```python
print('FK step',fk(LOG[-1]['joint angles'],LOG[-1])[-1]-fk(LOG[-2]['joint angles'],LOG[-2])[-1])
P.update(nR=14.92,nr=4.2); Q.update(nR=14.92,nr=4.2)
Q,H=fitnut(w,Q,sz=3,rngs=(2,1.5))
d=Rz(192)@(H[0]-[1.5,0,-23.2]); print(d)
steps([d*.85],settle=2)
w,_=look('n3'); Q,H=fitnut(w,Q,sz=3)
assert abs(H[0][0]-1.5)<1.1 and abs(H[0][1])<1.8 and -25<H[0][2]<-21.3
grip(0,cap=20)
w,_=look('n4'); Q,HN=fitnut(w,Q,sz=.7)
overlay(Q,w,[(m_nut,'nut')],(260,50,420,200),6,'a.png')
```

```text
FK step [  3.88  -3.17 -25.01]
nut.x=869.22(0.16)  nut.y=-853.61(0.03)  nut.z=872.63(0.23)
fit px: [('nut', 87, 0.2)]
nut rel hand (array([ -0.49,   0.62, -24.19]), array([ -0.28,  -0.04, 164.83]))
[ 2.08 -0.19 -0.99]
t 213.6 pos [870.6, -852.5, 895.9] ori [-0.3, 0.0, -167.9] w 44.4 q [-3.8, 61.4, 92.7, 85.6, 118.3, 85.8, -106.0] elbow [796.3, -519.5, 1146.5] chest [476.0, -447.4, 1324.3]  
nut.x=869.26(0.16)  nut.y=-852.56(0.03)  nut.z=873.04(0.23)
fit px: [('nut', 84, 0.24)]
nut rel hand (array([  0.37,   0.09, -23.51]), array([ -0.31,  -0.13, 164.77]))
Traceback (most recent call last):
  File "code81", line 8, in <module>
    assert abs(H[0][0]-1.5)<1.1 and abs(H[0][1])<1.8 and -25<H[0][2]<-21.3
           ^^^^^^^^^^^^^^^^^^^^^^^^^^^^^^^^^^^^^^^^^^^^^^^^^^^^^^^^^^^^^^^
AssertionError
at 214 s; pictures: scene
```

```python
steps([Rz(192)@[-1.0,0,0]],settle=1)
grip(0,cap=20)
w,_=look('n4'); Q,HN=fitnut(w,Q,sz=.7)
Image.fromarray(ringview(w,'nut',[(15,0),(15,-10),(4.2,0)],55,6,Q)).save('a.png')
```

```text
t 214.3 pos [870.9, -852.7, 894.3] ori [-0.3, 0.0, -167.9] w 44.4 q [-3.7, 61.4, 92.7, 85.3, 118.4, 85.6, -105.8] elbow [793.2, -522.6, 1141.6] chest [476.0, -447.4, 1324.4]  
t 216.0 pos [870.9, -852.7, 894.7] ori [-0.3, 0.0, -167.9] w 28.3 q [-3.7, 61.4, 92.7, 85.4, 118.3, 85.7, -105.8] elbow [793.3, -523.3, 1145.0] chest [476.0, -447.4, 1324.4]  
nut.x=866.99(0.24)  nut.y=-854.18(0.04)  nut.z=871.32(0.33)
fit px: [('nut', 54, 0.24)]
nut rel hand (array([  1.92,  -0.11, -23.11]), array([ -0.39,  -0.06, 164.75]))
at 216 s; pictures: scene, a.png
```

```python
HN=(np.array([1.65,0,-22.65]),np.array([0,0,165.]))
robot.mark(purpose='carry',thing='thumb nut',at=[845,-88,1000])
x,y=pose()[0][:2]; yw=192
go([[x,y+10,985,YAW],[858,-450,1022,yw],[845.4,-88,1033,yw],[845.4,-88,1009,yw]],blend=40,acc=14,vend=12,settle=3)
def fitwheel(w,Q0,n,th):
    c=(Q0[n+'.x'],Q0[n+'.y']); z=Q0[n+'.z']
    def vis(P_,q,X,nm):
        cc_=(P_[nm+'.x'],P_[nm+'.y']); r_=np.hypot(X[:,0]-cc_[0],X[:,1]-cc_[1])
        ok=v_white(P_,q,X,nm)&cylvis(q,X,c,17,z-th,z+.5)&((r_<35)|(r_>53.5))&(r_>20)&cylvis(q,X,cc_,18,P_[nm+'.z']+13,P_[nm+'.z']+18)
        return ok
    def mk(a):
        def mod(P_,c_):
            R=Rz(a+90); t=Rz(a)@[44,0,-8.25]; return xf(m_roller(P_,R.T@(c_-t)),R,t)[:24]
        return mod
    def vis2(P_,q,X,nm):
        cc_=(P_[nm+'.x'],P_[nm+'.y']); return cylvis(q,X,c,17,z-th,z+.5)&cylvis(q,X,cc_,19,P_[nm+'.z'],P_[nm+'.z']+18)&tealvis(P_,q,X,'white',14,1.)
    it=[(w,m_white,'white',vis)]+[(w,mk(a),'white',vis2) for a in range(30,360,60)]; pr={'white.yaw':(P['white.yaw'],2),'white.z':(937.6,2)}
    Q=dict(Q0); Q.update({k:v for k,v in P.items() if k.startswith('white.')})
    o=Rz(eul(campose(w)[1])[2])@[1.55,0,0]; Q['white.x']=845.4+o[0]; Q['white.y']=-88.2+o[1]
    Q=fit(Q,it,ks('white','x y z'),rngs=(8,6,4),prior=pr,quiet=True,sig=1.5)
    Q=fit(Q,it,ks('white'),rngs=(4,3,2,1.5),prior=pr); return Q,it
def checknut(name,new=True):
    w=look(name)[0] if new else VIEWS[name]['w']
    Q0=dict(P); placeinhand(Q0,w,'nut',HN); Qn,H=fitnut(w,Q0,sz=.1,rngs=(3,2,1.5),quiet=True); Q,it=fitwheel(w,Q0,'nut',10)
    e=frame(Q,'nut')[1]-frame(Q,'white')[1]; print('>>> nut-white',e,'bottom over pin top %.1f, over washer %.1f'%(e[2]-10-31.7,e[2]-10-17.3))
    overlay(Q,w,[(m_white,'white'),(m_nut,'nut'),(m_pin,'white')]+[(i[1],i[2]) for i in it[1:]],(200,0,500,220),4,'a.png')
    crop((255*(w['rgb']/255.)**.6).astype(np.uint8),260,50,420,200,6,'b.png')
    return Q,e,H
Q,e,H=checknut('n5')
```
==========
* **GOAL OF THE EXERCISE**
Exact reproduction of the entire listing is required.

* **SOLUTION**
```python
print('FK step',fk(LOG[-1]['joint angles'],LOG[-1])[-1]-fk(LOG[-2]['joint angles'],LOG[-2])[-1])
P.update(nR=14.92,nr=4.2); Q.update(nR=14.92,nr=4.2)
Q,H=fitnut(w,Q,sz=3,rngs=(2,1.5))
d=Rz(192)@(H[0]-[1.5,0,-23.2]); print(d)
steps([d*.85],settle=2)
w,_=look('n3'); Q,H=fitnut(w,Q,sz=3)
assert abs(H[0][0]-1.5)<1.1 and abs(H[0][1])<1.8 and -25<H[0][2]<-21.3
grip(0,cap=20)
w,_=look('n4'); Q,HN=fitnut(w,Q,sz=.7)
overlay(Q,w,[(m_nut,'nut')],(260,50,420,200),6,'a.png')
```

```text
FK step [  3.88  -3.17 -25.01]
nut.x=869.22(0.16)  nut.y=-853.61(0.03)  nut.z=872.63(0.23)
fit px: [('nut', 87, 0.2)]
nut rel hand (array([ -0.49,   0.62, -24.19]), array([ -0.28,  -0.04, 164.83]))
[ 2.08 -0.19 -0.99]
t 213.6 pos [870.6, -852.5, 895.9] ori [-0.3, 0.0, -167.9] w 44.4 q [-3.8, 61.4, 92.7, 85.6, 118.3, 85.8, -106.0] elbow [796.3, -519.5, 1146.5] chest [476.0, -447.4, 1324.3]  
nut.x=869.26(0.16)  nut.y=-852.56(0.03)  nut.z=873.04(0.23)
fit px: [('nut', 84, 0.24)]
nut rel hand (array([  0.37,   0.09, -23.51]), array([ -0.31,  -0.13, 164.77]))
Traceback (most recent call last):
  File "code81", line 8, in <module>
    assert abs(H[0][0]-1.5)<1.1 and abs(H[0][1])<1.8 and -25<H[0][2]<-21.3
           ^^^^^^^^^^^^^^^^^^^^^^^^^^^^^^^^^^^^^^^^^^^^^^^^^^^^^^^^^^^^^^^
AssertionError
at 214 s; pictures: scene
```

```python
steps([Rz(192)@[-1.0,0,0]],settle=1)
grip(0,cap=20)
w,_=look('n4'); Q,HN=fitnut(w,Q,sz=.7)
Image.fromarray(ringview(w,'nut',[(15,0),(15,-10),(4.2,0)],55,6,Q)).save('a.png')
```

```text
t 214.3 pos [870.9, -852.7, 894.3] ori [-0.3, 0.0, -167.9] w 44.4 q [-3.7, 61.4, 92.7, 85.3, 118.4, 85.6, -105.8] elbow [793.2, -522.6, 1141.6] chest [476.0, -447.4, 1324.4]  
t 216.0 pos [870.9, -852.7, 894.7] ori [-0.3, 0.0, -167.9] w 28.3 q [-3.7, 61.4, 92.7, 85.4, 118.3, 85.7, -105.8] elbow [793.3, -523.3, 1145.0] chest [476.0, -447.4, 1324.4]  
nut.x=866.99(0.24)  nut.y=-854.18(0.04)  nut.z=871.32(0.33)
fit px: [('nut', 54, 0.24)]
nut rel hand (array([  1.92,  -0.11, -23.11]), array([ -0.39,  -0.06, 164.75]))
at 216 s; pictures: scene, a.png
```

```python
HN=(np.array([1.65,0,-22.65]),np.array([0,0,165.]))
robot.mark(purpose='carry',thing='thumb nut',at=[845,-88,1000])
x,y=pose()[0][:2]; yw=192
go([[x,y+10,985,YAW],[858,-450,1022,yw],[845.4,-88,1033,yw],[845.4,-88,1009,yw]],blend=40,acc=14,vend=12,settle=3)
def fitwheel(w,Q0,n,th):
    c=(Q0[n+'.x'],Q0[n+'.y']); z=Q0[n+'.z']
    def vis(P_,q,X,nm):
        cc_=(P_[nm+'.x'],P_[nm+'.y']); r_=np.hypot(X[:,0]-cc_[0],X[:,1]-cc_[1])
        ok=v_white(P_,q,X,nm)&cylvis(q,X,c,17,z-th,z+.5)&((r_<35)|(r_>53.5))&(r_>20)&cylvis(q,X,cc_,18,P_[nm+'.z']+13,P_[nm+'.z']+18)
        return ok
    def mk(a):
        def mod(P_,c_):
            R=Rz(a+90); t=Rz(a)@[44,0,-8.25]; return xf(m_roller(P_,R.T@(c_-t)),R,t)[:24]
        return mod
    def vis2(P_,q,X,nm):
        cc_=(P_[nm+'.x'],P_[nm+'.y']); return cylvis(q,X,c,17,z-th,z+.5)&cylvis(q,X,cc_,19,P_[nm+'.z'],P_[nm+'.z']+18)&tealvis(P_,q,X,'white',14,1.)
    it=[(w,m_white,'white',vis)]+[(w,mk(a),'white',vis2) for a in range(30,360,60)]; pr={'white.yaw':(P['white.yaw'],2),'white.z':(937.6,2)}
    Q=dict(Q0); Q.update({k:v for k,v in P.items() if k.startswith('white.')})
    o=Rz(eul(campose(w)[1])[2])@[1.55,0,0]; Q['white.x']=845.4+o[0]; Q['white.y']=-88.2+o[1]
    Q=fit(Q,it,ks('white','x y z'),rngs=(8,6,4),prior=pr,quiet=True,sig=1.5)
    Q=fit(Q,it,ks('white'),rngs=(4,3,2,1.5),prior=pr); return Q,it
def checknut(name,new=True):
    w=look(name)[0] if new else VIEWS[name]['w']
    Q0=dict(P); placeinhand(Q0,w,'nut',HN); Qn,H=fitnut(w,Q0,sz=.1,rngs=(3,2,1.5),quiet=True); Q,it=fitwheel(w,Q0,'nut',10)
    e=frame(Q,'nut')[1]-frame(Q,'white')[1]; print('>>> nut-white',e,'bottom over pin top %.1f, over washer %.1f'%(e[2]-10-31.7,e[2]-10-17.3))
    overlay(Q,w,[(m_white,'white'),(m_nut,'nut'),(m_pin,'white')]+[(i[1],i[2]) for i in it[1:]],(200,0,500,220),4,'a.png')
    crop((255*(w['rgb']/255.)**.6).astype(np.uint8),260,50,420,200,6,'b.png')
    return Q,e,H
Q,e,H=checknut('n5')
```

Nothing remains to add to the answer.